I can’t imagine playing that character for a year and a half.

Yeah, I was a complete disaster in the end. Friends were asking me, “How far are you going to take this? We don’t recognize you anymore. What’s going on? You’re acting really weird.” And I was like, “What’s wrong with you? Just leave me alone. Why are you picking on me? Do you want to start a fight?” So I was in a really weird mood, angry and asocial. When I did the last day on the third Millenium movie, I remember that the producers came with big bottles of champagne and were like, “Now we’re going to celebrate! We did it, a year later!” And I was just like, “Oh, just give me a moment,” and I went into the restroom and started to vomit, and I was on the floor for forty minutes. I’m never sick. It’s like my body was just throwing Lisbeth out. It’s enough. Just leave me now.

Did you feel better after you purged her?

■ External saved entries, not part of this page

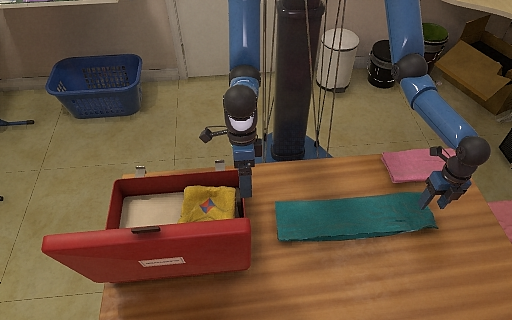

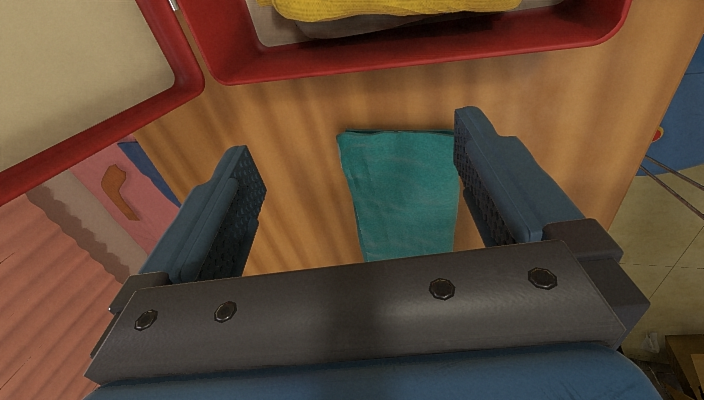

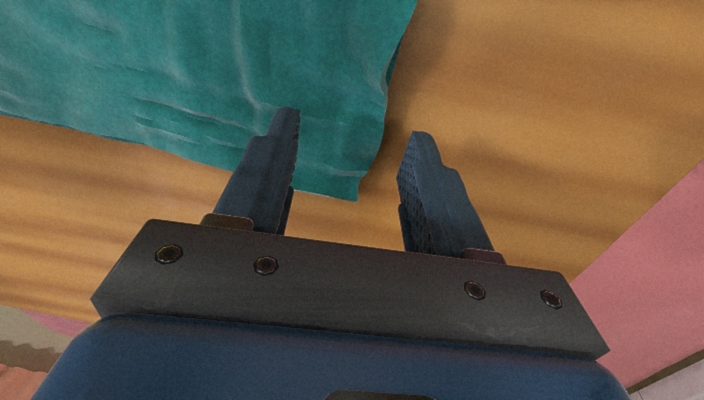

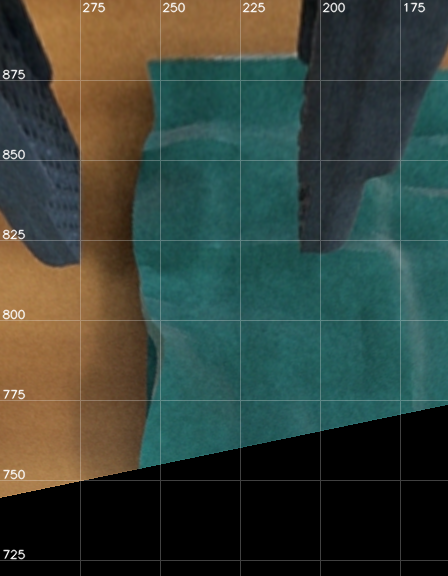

No, I went home, and I was completely lost for a week. I looked really horrible with this mohawk just hanging and all the piercings. I looked at myself in the mirror the next morning and was like, Who are you? What have you become? When I finished Prometheus, I was in Iceland, and we were shooting next to a big volcano out in this nowhere desert landscape. We came back to Reykjavik on a helicopter, and I was at this nice hotel. Do you remember the shooting, this guy in Norway who shot all those people on the island? That was on the news, and I was just watching that on BBC, and I thought I lost my mind. It felt like I had been on a planet out in another universe and I just came back to Earth, and it was so traumatic and so weird. I didn’t understand what they were saying, and for two weeks after that I was kind of lost. It always affects me a lot when I come back.